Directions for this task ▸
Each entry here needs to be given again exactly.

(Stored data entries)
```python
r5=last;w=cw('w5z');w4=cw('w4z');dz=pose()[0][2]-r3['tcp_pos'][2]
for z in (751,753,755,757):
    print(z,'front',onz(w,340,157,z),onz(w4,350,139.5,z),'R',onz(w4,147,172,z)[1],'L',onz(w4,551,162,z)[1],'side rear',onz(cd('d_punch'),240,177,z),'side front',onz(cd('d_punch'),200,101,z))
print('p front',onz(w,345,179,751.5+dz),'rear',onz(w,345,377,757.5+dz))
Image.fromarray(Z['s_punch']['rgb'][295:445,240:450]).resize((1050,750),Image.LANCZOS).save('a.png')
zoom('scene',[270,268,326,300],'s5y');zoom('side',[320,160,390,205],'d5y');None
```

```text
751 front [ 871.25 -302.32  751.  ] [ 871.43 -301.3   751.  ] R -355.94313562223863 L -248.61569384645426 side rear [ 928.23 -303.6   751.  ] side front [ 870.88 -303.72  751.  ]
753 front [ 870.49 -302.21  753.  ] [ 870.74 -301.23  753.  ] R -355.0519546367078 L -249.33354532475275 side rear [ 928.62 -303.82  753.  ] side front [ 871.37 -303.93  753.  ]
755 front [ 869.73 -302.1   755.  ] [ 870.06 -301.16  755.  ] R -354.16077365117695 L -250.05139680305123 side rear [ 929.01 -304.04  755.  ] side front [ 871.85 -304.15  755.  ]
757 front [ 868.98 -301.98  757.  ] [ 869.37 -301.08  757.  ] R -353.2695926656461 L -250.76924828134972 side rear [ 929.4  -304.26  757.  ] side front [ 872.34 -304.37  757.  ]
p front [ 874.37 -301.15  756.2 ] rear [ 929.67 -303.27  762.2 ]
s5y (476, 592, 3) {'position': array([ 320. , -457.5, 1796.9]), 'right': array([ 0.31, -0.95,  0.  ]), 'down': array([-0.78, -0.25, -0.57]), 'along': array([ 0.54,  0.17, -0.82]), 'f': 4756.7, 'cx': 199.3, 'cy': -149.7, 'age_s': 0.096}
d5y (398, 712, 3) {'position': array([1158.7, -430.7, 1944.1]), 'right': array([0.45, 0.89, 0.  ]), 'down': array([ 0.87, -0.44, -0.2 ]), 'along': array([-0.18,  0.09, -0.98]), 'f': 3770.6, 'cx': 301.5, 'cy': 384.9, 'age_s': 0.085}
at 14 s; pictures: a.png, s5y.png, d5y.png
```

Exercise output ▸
```python
r5=last;w=cw('w5z');w4=cw('w4z');dz=pose()[0][2]-r3['tcp_pos'][2]
for z in (751,753,755,757):
    print(z,'front',onz(w,340,157,z),onz(w4,350,139.5,z),'R',onz(w4,147,172,z)[1],'L',onz(w4,551,162,z)[1],'side rear',onz(cd('d_punch'),240,177,z),'side front',onz(cd('d_punch'),200,101,z))
print('p front',onz(w,345,179,751.5+dz),'rear',onz(w,345,377,757.5+dz))
Image.fromarray(Z['s_punch']['rgb'][295:445,240:450]).resize((1050,750),Image.LANCZOS).save('a.png')
zoom('scene',[270,268,326,300],'s5y');zoom('side',[320,160,390,205],'d5y');None
```

```text
751 front [ 871.25 -302.32  751.  ] [ 871.43 -301.3   751.  ] R -355.94313562223863 L -248.61569384645426 side rear [ 928.23 -303.6   751.  ] side front [ 870.88 -303.72  751.  ]
753 front [ 870.49 -302.21  753.  ] [ 870.74 -301.23  753.  ] R -355.0519546367078 L -249.33354532475275 side rear [ 928.62 -303.82  753.  ] side front [ 871.37 -303.93  753.  ]
755 front [ 869.73 -302.1   755.  ] [ 870.06 -301.16  755.  ] R -354.16077365117695 L -250.05139680305123 side rear [ 929.01 -304.04  755.  ] side front [ 871.85 -304.15  755.  ]
757 front [ 868.98 -301.98  757.  ] [ 869.37 -301.08  757.  ] R -353.2695926656461 L -250.76924828134972 side rear [ 929.4  -304.26  757.  ] side front [ 872.34 -304.37  757.  ]
p front [ 874.37 -301.15  756.2 ] rear [ 929.67 -303.27  762.2 ]
s5y (476, 592, 3) {'position': array([ 320. , -457.5, 1796.9]), 'right': array([ 0.31, -0.95,  0.  ]), 'down': array([-0.78, -0.25, -0.57]), 'along': array([ 0.54,  0.17, -0.82]), 'f': 4756.7, 'cx': 199.3, 'cy': -149.7, 'age_s': 0.096}
d5y (398, 712, 3) {'position': array([1158.7, -430.7, 1944.1]), 'right': array([0.45, 0.89, 0.  ]), 'down': array([ 0.87, -0.44, -0.2 ]), 'along': array([-0.18,  0.09, -0.98]), 'f': 3770.6, 'cx': 301.5, 'cy': 384.9, 'age_s': 0.085}
at 14 s; pictures: a.png, s5y.png, d5y.png
```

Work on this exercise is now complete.